How strange that the football referee labor dispute causes more of an outcry than the teacher labor dispute in Chicago. The bottom line is Americans think football is more important than education. Perhaps it is.
ABC news reports:
An annual league contribution would be made on behalf of each game official that will begin with an average of more than $18,000 per official and increase to more than $23,000 per official in 2019, and there would be a partial match on any additional contribution that an official makes to his 401(k) account.
Apart from their benefit package, the game officials’ compensation would increase from an average of $149,000 a year in 2011 to $173,000 in 2013, rising to $205,000 by 2019.
No one interviewed was on the side of the NFL.
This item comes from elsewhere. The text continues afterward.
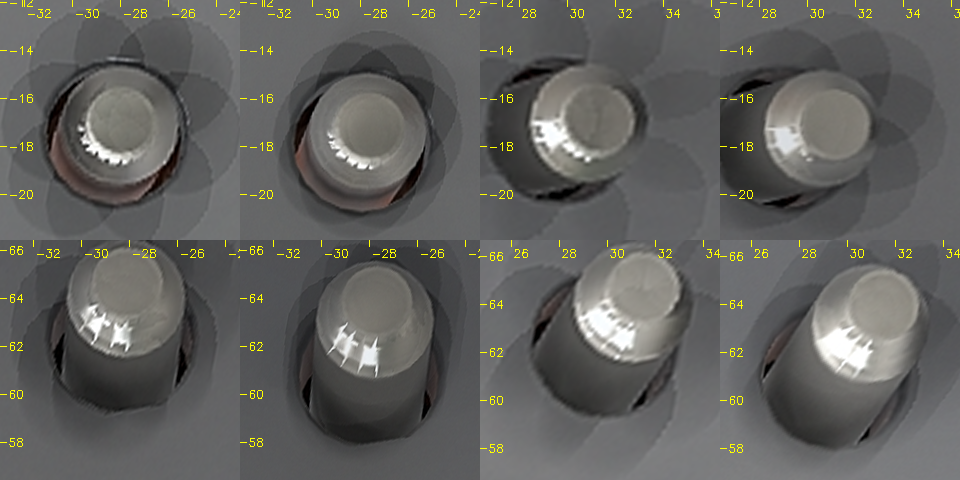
In football, the substitutes are idiots. In the classrooms, probably the substitutes would win, regardless of their qualification.
Most of the labor dispute with the referees was over pensions. Do referees deserve pensions? What if they wouldn’t return to work without a contract for a pension? Would you support them getting one?
Too bad that people value referees more than they do their teachers.
Maybe there’s more money involved? And don’t forget the betting.
I don’t see the issue here. The replacement refs were just redistributing wins to the less fortunate teams.